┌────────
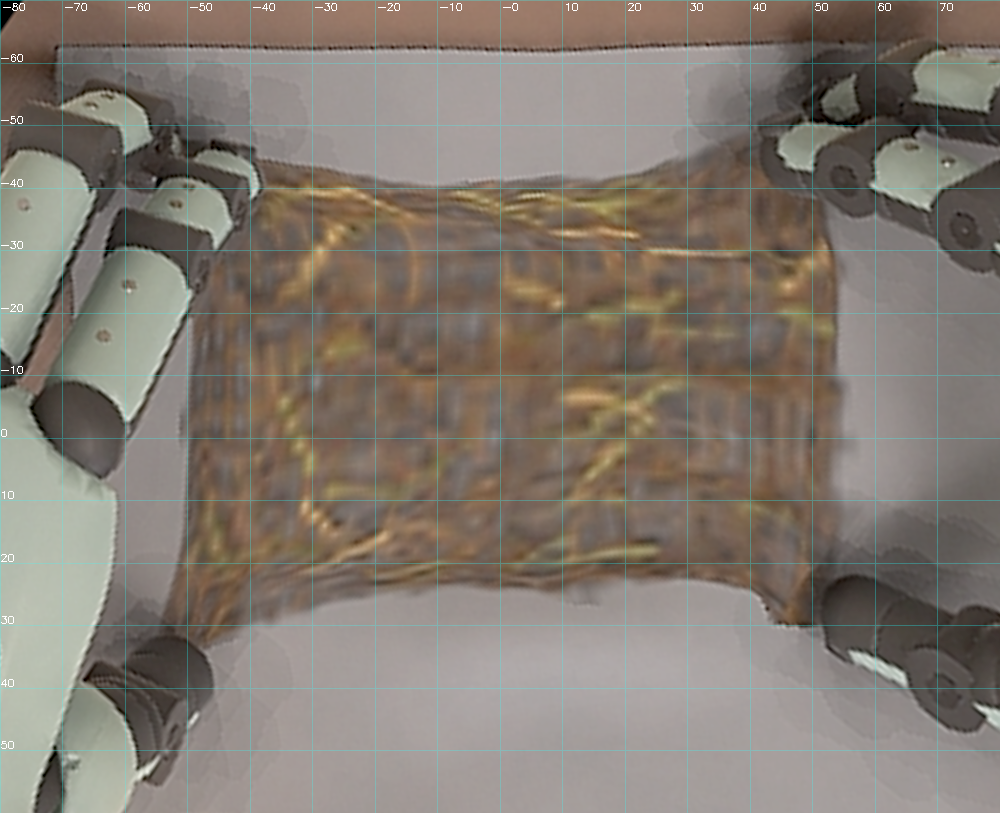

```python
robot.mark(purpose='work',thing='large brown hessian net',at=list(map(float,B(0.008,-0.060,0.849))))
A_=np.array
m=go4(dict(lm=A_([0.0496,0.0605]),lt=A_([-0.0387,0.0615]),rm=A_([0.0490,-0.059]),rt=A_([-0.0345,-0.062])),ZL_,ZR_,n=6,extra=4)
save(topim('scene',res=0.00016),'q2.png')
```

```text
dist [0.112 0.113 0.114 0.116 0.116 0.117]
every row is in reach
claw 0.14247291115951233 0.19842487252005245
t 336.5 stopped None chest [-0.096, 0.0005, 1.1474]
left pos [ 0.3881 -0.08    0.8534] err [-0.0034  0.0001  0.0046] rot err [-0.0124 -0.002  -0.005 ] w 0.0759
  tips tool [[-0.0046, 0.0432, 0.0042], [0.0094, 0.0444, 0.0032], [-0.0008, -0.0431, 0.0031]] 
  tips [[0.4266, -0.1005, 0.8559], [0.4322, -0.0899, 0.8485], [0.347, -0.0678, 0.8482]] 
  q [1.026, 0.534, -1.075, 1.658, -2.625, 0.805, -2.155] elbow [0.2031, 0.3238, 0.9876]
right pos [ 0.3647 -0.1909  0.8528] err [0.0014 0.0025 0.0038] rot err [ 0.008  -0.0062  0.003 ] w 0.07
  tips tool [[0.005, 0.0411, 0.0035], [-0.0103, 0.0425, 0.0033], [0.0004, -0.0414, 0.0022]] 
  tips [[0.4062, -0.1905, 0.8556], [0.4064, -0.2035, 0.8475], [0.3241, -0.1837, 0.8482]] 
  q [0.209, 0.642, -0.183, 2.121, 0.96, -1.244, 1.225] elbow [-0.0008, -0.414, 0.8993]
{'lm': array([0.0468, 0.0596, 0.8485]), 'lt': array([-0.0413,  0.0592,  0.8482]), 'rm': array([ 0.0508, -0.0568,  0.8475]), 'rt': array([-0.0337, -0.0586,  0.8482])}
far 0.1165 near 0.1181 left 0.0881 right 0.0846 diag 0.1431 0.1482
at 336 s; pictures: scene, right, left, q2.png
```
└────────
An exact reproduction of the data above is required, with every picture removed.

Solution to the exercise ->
```python
robot.mark(purpose='work',thing='large brown hessian net',at=list(map(float,B(0.008,-0.060,0.849))))
A_=np.array
m=go4(dict(lm=A_([0.0496,0.0605]),lt=A_([-0.0387,0.0615]),rm=A_([0.0490,-0.059]),rt=A_([-0.0345,-0.062])),ZL_,ZR_,n=6,extra=4)
save(topim('scene',res=0.00016),'q2.png')
```

```text
dist [0.112 0.113 0.114 0.116 0.116 0.117]
every row is in reach
claw 0.14247291115951233 0.19842487252005245
t 336.5 stopped None chest [-0.096, 0.0005, 1.1474]
left pos [ 0.3881 -0.08    0.8534] err [-0.0034  0.0001  0.0046] rot err [-0.0124 -0.002  -0.005 ] w 0.0759
  tips tool [[-0.0046, 0.0432, 0.0042], [0.0094, 0.0444, 0.0032], [-0.0008, -0.0431, 0.0031]] 
  tips [[0.4266, -0.1005, 0.8559], [0.4322, -0.0899, 0.8485], [0.347, -0.0678, 0.8482]] 
  q [1.026, 0.534, -1.075, 1.658, -2.625, 0.805, -2.155] elbow [0.2031, 0.3238, 0.9876]
right pos [ 0.3647 -0.1909  0.8528] err [0.0014 0.0025 0.0038] rot err [ 0.008  -0.0062  0.003 ] w 0.07
  tips tool [[0.005, 0.0411, 0.0035], [-0.0103, 0.0425, 0.0033], [0.0004, -0.0414, 0.0022]] 
  tips [[0.4062, -0.1905, 0.8556], [0.4064, -0.2035, 0.8475], [0.3241, -0.1837, 0.8482]] 
  q [0.209, 0.642, -0.183, 2.121, 0.96, -1.244, 1.225] elbow [-0.0008, -0.414, 0.8993]
{'lm': array([0.0468, 0.0596, 0.8485]), 'lt': array([-0.0413,  0.0592,  0.8482]), 'rm': array([ 0.0508, -0.0568,  0.8475]), 'rt': array([-0.0337, -0.0586,  0.8482])}
far 0.1165 near 0.1181 left 0.0881 right 0.0846 diag 0.1431 0.1482
at 336 s; pictures: scene, right, left, q2.png
```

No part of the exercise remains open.